Я застонал от испуга: малышка не спала, она смотрела на меня, и она была голенькой. Снизу раздалось рычание Клайва. Предупреждающее: он, так сказать, работал на холостом ходу.
— Ни ей бобо.
— Что? — сказал я (я был изумлен). — Да нет же, нет! Я не сделаю тебе больно. Не сделаю больно. Нет, конечно же, нет, моя дорогая!
Не приходит ли сюда кто-то еще, о ком я не знаю? Сотрудница социальной службы, вроде переодетой Николь? Улыбающийся дяденька, наподобие меня, меня самого? А может, это я и есть? Я потер лицо. Снаружи — ад, мучение, убийственное низкое солнце с его жестокой веселостью. Я ничего не говорю. И Кэт ничего не говорит. А Ким не может мне рассказать. Ким не может рассказать. А кто-то не может остановиться.
С жизнью не покончено, еще не совсем. Но с жизнью любви — да. «Пожалуйста, дорогая, — сказал я девяносто с чем-то дней назад, где-то в другом месте. — Сделай мне это великое одолжение в последний раз. В наираспоследнейший, Мисси. Нет, не здесь. Боже, нет. Мы закатимся в какое-нибудь чудное местечко — скажем, в Палм-Спрингс, а то и в Эспен. Снимем там квартирку. Давай, Мисси. Я буду тебе партнером, о котором можно только мечтать. Обещаю. В последний раз сделай мне это великое одолжение».
Даже сама природа говорила мне, что я потерян, что любовь потеряна. Мисси ненавидела все — себя, меня, современность. Наш второй и последний акт любви произошел в то утро, и я услышал или почувствовал (в этом я убежден) судьбоносный хлопок — или укол — зачатия. Она ненавидела все, но больше всего она ненавидела природу — деревья с их позами охваченных ужасом калек, ноздреватую пену вдоль побережья, это бревно на тропинке, похожее на тюленя, трагически или попросту жалко перевернутого на спину — мертвого. Когда-то раньше, здесь же, она все это любила…
Я скрылся в незамысловатом ландшафте. Столкнул лодку в воду и поплыл. Поначалу небо выглядело, как одна из дарвиновских теплых маленьких луж, приторно-голубых, в которых неминуемо должна была зародиться жизнь; однако сам пруд казался изможденным. Его дни были сочтены — океан, обрушиваясь на дюны к востоку от него, каждую неделю приближался на несколько ярдов. Весла скользили сквозь кружево из мертвых водомерок на поверхности воды. Я вскрикнул, увидев скопище каймановых черепах, копошившихся среди зарослей тростника. В лучшую свою пору, когда у них была дисциплина, когда их еще не покинула сила духа, они походили на выстроенные в ряд шлемы корейской повстанческой армии.
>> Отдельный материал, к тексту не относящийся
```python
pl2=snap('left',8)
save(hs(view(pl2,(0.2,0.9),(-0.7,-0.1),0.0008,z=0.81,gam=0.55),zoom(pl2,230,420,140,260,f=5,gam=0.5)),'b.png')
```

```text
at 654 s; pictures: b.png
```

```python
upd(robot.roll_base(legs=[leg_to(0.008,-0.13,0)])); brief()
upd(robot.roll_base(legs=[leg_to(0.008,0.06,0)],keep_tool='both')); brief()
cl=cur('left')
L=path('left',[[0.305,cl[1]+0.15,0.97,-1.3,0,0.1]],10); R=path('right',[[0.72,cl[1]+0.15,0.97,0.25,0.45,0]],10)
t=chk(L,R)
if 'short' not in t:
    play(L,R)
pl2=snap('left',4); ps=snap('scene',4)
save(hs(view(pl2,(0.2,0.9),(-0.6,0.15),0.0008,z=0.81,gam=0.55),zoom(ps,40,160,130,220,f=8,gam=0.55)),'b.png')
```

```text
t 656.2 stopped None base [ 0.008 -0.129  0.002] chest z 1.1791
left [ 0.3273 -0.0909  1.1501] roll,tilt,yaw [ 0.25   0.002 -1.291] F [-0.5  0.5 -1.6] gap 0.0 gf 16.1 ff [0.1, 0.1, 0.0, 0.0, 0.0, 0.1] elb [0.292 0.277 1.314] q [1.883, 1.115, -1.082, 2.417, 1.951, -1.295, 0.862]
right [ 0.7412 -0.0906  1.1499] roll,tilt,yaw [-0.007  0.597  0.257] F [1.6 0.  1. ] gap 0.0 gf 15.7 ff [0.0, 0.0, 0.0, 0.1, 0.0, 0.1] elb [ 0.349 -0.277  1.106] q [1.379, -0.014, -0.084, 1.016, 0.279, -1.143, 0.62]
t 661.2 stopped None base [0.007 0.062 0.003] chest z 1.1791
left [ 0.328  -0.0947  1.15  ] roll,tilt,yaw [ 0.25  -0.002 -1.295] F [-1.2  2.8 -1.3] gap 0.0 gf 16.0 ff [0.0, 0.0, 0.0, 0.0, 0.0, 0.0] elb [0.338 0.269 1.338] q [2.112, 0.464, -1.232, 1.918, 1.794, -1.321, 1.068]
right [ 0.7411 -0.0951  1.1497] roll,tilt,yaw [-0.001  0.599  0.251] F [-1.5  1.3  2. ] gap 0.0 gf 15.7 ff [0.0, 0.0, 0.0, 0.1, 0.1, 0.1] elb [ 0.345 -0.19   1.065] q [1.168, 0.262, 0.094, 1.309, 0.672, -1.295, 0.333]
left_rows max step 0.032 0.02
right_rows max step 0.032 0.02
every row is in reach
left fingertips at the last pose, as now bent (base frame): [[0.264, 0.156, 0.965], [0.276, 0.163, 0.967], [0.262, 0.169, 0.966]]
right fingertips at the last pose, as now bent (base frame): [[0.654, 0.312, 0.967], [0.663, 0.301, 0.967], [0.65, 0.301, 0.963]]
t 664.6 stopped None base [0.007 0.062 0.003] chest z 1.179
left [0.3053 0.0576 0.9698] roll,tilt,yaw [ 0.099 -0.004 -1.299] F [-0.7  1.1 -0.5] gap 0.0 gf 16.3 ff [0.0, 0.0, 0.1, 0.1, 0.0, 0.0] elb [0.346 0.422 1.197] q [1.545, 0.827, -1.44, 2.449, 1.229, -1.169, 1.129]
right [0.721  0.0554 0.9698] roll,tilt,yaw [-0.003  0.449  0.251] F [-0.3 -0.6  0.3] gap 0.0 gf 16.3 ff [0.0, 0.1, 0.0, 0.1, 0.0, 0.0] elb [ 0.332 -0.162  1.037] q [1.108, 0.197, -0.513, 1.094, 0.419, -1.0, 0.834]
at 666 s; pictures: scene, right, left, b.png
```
Теперь же, готовясь выжить в ядерной зиме, они бултыхались и ковыляли расхлябанно и устало: грязные тарелки из-под супа, да и только. А я был старой и немощной судомойкой с закатанными рукавами. На протяжении часа небо было подлинно голубым, каким ему и положено быть над Кейп-Кодом, и плотные облака величаво мерцали в нем, похожие на абстрактные скульптуры. Позже осталась только жара, а солнце и небо медленно окрашивались в один и тот же цвет.